We made our 13th jump at night in England because we had not jumped since the states and also I suspect to get that unlucky number behind us.

We were finally sent to our airfields in early June and housed in hangars. The people of Nottingham sensed that this was something more than just an exercise, as many towns’ people lined the streets waving flags as we got on the buses.

Our briefings, to my mind, were devised by some seriously unbalanced people. We were shown maps with names of towns and villages cut out for security reasons, which rendered it a sheet of paper with a bunch of lines. (i.e., no reference points.)  At the eleventh hour when the complete map was shown, it became clear.

Next came an order that we were to drop with our weapons broken down or otherwise unloaded, the theory being that if we were only using knifes and bayonets, any firing could be assumed the enemy. (Any fool could have figured that out.)  Some heeded the weapons order, but most ignored it.
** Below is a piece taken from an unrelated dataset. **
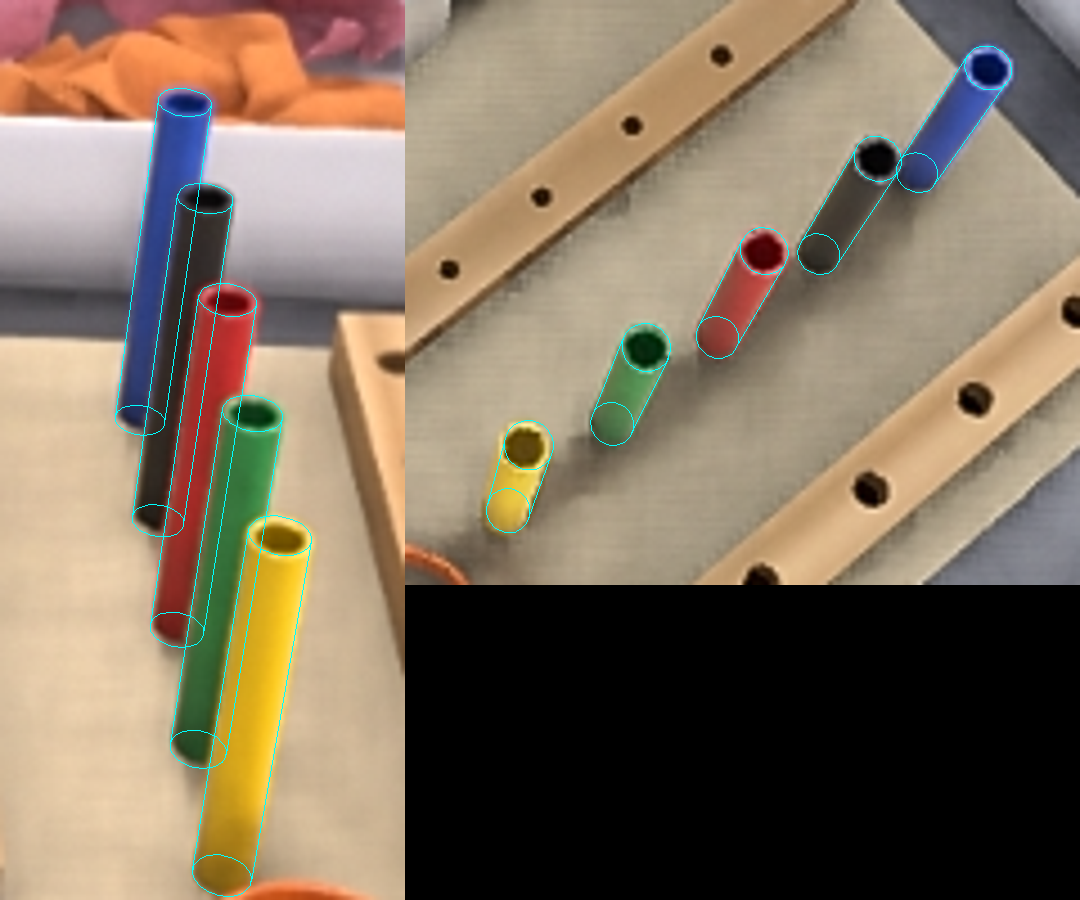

Our regiment, being green in a veteran division, was dropping further inland in Normandy to straddle key approaches and stop anything with mines. So each of us carried a landmine which is about the size of a six-inch car hubcap.

Besides the mine addition, we carried bandoleers of extra ammunition, smoke grenades, and extra socks. Grenades and other things were carried in our musette bag. Any one carrying exposed grenades in a paratroop jump is someone to avoid at all cost.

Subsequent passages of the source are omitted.